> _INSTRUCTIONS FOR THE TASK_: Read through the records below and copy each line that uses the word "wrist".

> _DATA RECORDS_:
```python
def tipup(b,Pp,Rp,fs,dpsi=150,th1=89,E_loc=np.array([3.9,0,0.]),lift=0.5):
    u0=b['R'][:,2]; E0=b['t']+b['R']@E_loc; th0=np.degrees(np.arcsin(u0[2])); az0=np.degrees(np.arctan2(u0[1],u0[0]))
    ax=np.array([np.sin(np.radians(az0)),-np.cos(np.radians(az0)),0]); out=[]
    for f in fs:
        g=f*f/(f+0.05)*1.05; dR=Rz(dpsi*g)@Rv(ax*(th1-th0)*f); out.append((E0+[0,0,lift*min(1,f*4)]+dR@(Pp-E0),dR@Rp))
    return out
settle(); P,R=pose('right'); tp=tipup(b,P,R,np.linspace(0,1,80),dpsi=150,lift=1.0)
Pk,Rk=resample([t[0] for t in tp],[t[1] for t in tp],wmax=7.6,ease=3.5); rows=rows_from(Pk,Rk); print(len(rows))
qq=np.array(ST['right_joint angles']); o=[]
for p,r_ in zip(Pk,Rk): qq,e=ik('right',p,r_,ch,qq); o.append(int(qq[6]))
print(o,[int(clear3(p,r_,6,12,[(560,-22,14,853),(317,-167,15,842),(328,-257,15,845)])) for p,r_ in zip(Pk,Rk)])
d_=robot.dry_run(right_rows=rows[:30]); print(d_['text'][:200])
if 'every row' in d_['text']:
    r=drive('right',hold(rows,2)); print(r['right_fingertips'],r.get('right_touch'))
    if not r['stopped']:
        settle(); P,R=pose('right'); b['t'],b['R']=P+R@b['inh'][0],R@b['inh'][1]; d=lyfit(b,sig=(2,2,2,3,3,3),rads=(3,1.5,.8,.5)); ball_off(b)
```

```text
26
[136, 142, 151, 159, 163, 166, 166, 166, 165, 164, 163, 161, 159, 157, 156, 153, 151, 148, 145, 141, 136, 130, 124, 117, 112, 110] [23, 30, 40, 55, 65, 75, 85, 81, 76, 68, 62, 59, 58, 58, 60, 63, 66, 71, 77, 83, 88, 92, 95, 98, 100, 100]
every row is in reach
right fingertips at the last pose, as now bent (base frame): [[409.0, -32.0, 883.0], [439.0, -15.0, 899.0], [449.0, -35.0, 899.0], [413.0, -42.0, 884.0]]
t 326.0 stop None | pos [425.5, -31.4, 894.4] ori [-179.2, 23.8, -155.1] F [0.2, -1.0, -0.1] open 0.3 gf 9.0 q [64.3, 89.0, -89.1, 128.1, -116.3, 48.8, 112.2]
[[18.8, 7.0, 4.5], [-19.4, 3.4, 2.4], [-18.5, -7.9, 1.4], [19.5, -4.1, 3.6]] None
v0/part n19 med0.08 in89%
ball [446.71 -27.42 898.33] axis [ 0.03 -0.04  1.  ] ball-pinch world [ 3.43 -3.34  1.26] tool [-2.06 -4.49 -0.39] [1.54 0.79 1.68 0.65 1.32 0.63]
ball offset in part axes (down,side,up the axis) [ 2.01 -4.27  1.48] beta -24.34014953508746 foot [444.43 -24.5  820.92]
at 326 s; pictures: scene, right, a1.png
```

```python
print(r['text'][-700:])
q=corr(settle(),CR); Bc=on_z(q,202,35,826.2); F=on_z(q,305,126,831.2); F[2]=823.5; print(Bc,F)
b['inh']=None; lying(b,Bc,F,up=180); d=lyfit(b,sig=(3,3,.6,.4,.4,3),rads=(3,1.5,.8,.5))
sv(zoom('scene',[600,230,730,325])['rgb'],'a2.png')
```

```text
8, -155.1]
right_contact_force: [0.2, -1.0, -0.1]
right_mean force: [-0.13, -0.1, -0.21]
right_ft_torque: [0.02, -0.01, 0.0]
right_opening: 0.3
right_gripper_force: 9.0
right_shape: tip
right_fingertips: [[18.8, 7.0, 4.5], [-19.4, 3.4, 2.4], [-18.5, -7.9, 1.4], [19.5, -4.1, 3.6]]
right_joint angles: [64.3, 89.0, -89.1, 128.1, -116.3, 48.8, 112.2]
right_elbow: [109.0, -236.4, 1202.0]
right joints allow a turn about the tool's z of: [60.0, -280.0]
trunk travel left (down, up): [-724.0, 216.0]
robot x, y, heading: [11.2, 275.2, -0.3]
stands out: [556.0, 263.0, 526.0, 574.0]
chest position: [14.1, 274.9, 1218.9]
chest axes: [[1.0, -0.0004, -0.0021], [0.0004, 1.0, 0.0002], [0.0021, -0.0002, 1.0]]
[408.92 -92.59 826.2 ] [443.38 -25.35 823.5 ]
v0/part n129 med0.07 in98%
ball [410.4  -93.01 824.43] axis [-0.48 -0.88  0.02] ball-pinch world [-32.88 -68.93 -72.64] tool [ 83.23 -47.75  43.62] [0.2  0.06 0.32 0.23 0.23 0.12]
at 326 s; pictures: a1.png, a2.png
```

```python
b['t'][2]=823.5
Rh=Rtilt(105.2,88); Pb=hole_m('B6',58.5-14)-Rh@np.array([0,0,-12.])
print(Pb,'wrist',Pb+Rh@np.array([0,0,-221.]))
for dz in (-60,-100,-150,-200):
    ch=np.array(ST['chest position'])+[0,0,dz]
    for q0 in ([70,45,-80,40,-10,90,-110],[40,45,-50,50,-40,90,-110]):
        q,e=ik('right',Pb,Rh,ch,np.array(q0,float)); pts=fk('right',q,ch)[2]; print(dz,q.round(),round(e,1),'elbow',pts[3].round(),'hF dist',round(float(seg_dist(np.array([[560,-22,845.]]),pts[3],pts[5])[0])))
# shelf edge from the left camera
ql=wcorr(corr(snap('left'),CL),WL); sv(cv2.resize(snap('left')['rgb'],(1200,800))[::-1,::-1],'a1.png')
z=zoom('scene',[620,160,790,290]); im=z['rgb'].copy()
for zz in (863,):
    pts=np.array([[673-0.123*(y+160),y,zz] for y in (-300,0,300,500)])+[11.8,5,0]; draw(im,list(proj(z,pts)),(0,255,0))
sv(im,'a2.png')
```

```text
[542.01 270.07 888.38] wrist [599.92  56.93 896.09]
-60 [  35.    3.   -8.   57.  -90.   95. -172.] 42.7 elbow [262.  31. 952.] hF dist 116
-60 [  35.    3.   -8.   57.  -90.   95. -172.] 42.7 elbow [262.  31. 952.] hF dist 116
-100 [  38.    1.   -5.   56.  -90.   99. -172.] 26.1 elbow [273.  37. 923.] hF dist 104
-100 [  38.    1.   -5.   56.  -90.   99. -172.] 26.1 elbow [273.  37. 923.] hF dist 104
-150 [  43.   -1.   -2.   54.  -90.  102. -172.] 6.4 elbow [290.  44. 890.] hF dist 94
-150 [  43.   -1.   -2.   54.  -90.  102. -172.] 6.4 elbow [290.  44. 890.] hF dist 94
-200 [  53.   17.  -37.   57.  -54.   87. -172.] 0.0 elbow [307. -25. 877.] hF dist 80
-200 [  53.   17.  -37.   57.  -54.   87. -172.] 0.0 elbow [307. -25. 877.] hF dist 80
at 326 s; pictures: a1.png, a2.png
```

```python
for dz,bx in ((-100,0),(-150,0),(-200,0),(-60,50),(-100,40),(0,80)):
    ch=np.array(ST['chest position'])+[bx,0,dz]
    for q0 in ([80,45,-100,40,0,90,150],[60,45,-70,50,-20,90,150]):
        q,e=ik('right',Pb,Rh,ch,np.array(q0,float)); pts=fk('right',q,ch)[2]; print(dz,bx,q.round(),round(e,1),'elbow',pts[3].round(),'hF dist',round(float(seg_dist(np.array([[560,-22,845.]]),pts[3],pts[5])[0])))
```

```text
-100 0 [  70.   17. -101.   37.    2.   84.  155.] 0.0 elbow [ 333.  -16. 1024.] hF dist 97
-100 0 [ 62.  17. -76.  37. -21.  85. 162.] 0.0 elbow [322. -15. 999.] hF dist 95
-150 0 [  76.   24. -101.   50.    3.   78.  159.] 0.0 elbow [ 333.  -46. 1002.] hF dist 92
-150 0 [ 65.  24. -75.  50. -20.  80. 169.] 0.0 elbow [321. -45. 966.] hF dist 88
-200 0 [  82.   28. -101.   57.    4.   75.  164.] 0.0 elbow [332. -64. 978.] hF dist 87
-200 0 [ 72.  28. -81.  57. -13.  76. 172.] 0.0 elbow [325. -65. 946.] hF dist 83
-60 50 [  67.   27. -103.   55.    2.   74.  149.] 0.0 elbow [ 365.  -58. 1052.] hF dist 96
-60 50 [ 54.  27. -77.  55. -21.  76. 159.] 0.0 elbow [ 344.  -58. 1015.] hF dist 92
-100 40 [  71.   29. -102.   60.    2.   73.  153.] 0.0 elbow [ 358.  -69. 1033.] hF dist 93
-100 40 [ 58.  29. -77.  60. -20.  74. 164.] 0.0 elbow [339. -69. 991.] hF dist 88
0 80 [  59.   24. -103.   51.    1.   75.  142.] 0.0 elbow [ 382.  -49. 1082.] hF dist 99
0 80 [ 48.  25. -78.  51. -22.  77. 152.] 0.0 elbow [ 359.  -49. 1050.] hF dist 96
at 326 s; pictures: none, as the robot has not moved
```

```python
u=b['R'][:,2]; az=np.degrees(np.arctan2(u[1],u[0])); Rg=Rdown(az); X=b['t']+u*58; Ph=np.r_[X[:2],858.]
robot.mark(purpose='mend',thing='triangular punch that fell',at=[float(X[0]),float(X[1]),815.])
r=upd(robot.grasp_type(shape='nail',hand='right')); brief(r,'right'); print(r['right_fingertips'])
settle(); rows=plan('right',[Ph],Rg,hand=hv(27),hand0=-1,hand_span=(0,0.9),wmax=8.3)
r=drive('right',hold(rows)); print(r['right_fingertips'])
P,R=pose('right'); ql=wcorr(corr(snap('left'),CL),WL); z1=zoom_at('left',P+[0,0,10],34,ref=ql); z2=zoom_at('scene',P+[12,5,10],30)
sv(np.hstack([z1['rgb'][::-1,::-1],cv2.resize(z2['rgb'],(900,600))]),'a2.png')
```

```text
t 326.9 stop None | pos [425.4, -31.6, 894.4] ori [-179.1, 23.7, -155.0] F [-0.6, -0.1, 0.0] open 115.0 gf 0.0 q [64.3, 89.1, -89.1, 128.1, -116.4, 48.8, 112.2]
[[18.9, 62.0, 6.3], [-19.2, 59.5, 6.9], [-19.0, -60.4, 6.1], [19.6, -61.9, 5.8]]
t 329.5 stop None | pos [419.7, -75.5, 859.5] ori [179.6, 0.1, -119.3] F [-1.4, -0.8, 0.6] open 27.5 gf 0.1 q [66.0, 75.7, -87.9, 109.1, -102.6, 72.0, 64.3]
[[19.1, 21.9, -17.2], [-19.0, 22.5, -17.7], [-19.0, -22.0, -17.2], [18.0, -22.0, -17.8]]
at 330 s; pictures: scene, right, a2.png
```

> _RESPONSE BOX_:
print(Pb,'wrist',Pb+Rh@np.array([0,0,-221.]))
[542.01 270.07 888.38] wrist [599.92  56.93 896.09]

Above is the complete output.